A Spaceport for Treehuggers
Can a green building offset the potentially giant impact of spaceflight?
Starting in 2009, tourists with deep pockets will be able to enjoy something fewer than 500 people have been lucky enough to experience—spaceflight. For $200,000, if all goes well, they can orbit for two and a half hours in Virgin Galactic’s SpaceShipTwo.
But the port for landing and takeoff—Spaceport America in New Mexico—will also be sensitive to the needs of those stuck on Earth.
The plans, revealed in September, show a teardrop-shaped building with high-tech ventilation systems, solar panels, and massive windows, all features that could earn it top certification for efficiency and energy savings by the U.S. Green Building Council.

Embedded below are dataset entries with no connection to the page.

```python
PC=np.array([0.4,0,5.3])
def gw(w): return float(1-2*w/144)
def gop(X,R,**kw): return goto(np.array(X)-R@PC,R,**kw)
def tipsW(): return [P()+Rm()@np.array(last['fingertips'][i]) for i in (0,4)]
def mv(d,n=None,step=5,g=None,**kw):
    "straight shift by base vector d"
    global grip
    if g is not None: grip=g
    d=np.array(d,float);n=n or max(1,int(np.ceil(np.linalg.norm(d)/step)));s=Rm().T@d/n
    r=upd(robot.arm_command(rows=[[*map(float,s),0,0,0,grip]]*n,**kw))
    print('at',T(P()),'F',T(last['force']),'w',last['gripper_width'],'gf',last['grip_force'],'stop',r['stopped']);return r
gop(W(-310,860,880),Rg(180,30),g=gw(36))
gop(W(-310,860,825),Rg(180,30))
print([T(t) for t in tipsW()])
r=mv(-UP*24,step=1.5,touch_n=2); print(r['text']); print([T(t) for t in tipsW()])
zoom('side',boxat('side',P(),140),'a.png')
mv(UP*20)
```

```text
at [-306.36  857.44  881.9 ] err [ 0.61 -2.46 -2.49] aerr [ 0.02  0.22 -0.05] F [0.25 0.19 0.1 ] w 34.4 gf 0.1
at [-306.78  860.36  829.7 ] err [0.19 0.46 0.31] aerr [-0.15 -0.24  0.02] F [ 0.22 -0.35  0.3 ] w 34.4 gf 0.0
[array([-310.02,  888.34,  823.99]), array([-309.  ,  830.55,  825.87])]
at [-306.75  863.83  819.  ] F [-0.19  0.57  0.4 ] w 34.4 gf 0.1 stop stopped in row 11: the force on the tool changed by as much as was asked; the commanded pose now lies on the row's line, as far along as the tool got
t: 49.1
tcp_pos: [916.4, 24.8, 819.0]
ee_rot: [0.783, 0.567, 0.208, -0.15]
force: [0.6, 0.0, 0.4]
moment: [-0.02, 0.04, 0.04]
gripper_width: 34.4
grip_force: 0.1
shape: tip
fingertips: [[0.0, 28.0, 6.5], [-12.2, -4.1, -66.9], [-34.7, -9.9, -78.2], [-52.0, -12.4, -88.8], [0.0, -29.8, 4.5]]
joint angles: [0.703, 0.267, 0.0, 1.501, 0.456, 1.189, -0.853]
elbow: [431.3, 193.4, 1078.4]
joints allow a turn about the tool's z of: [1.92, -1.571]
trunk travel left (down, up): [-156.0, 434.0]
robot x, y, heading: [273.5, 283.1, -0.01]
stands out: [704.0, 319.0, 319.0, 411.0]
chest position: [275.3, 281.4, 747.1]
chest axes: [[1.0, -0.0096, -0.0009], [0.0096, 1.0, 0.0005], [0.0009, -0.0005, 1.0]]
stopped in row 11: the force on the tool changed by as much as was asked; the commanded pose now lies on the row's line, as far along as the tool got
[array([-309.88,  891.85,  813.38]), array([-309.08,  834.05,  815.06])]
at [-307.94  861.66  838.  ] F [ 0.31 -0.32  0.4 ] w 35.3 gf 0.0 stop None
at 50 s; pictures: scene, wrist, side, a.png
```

The port’s designer, Norman Foster, founder of Foster + Partners, says it will be “an ecologically sound model for future Spaceports.” For a place that may launch two rockets out of the atmosphere each day, will solar panels and natural light really make a difference in its environmental impact? What amount of carbon emissions are involved in space travel anyway?
One trip in SpaceShipTwo along with its launch vehicle, WhiteKnightTwo, has a carbon footprint equal to that of one business-class passenger flying round-trip between New York and London, says Virgin Galactic president Will Whitehorn. By 2011, the company expects to be launching two flights a day.
Although no firm figures for carbon dioxide emissions are available for SpaceShipTwo, a single NASA space shuttle launch produces 28 tons of carbon dioxide. With two space shuttle launches per year, on average, that amounts to roughly 5 tons of carbon dioxide per month (by comparison, your average car generates about half a ton per month).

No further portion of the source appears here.